Episode 54
Moats & Multiples in Hardtech with Venture Declassified
June 8th, 2026
1 hr 4 mins 26 secs
Season 3
About this Episode
This one is a crossover. Grant sat down with the team behind Venture Declassified, a podcast about what it actually takes to invest as an angel, for a freewheeling conversation about how hard tech companies get evaluated differently from software at the earliest stages. Grant plays the founder in the room and asks three active investors, Jacob Schpok (Elevate Ventures), Mike Kelly (Start Something Ventures), and Ben Pidgeon (VisionTech), to tell him what they're really thinking.
It runs from definitions to deal mechanics, with plenty of detours along the way: why your fridge is designed to die, whether subscription hardware is a fad, and a real worked example of a hard tech company that sold to John Deere. There's a companion episode on the Venture Declassified feed, so go find that one too.
What we get into:
Where the lines are between hard tech, deep tech, and a plain product company (and why quantum computing is "deep tech" until it ships)
The business-model twist: hardware waking up to recurring revenue and lifetime value (Ozlo, Plunge, and a hypothetical kitchen subscription), and the financing gymnastics that requires
Whether subscription hardware is durable or a fad, the Gen Z economics behind it, and how the speed of innovation killed the resale market
Why so much modern hardware is "designed to fail" after the warranty, the uncanny valley of quality (cheap vs mid vs expensive purchases), and when to design for delight instead of indestructibility
The opposite extreme: med device and oil-and-gas hardware, where the cost of a single failure is enormous
The core investing question: how you underwrite a technical founder, why software is just as "diverse" as hardware, and what changed now that 3D printing and dev kits let almost anyone build a "banger" prototype
Power law, and why a software company "looks better" early because going zero-to-one is so much cheaper
The flip side: the hardware moat, why hardware gets acquired for the technology (not the sales engine), and why copying Uber had almost no technical risk
Multiples and returns: 7x for SaaS vs 2-3x for product companies, and the angel's case for putting hard tech in a portfolio (hint: it looks a lot like life science)

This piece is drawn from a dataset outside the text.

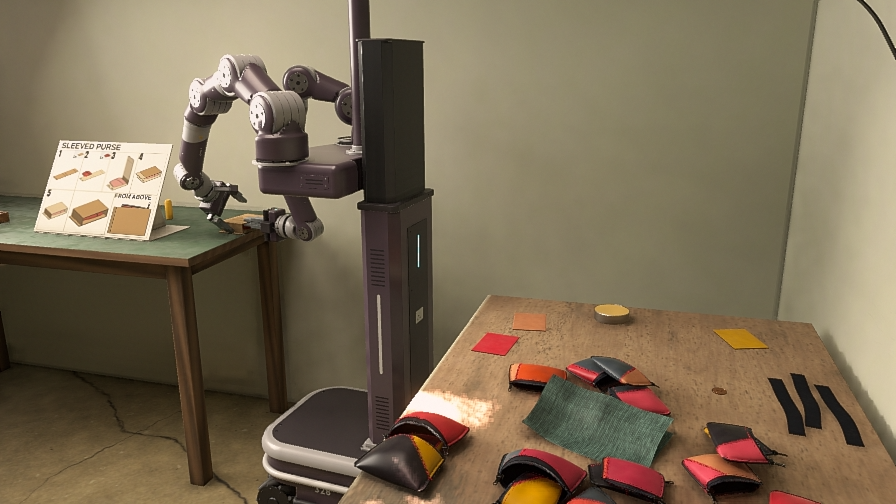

The Smart Apply story: a LiDAR-guided sprayer that reportedly saved a farmer about $800K in year one and sold to John Deere, and exactly how the investors underwrote it
Closing wisdom: founder vs opportunity, what "coachability" really means, the danger zone of conflicting advice, and the quiet part out loud (if no one will fund you, you might be the problem)
A few lines that stuck with us:
"Once you graduate your product, you're hard tech. While you're still in Bell Labs, you're deep tech."
"The same chasm the founder needed to cross to get from zero to one is the same chasm any competitor would also face."
"If you're pitching the right market with the right numbers and no one is giving you money, you might be the problem."
About the guests: Venture Declassified is a podcast about angel investing featuring Jacob Schpok (Partner and Head of Platform at Elevate Ventures), Mike Kelly (co-founder of Start Something Ventures and operating partner at Elevate Ventures), and Ben Pidgeon (Managing Director of VisionTech).
This is a Hardtech Podcast crossover, hosted by Grant Chapman of Glassboard with the team from Venture Declassified.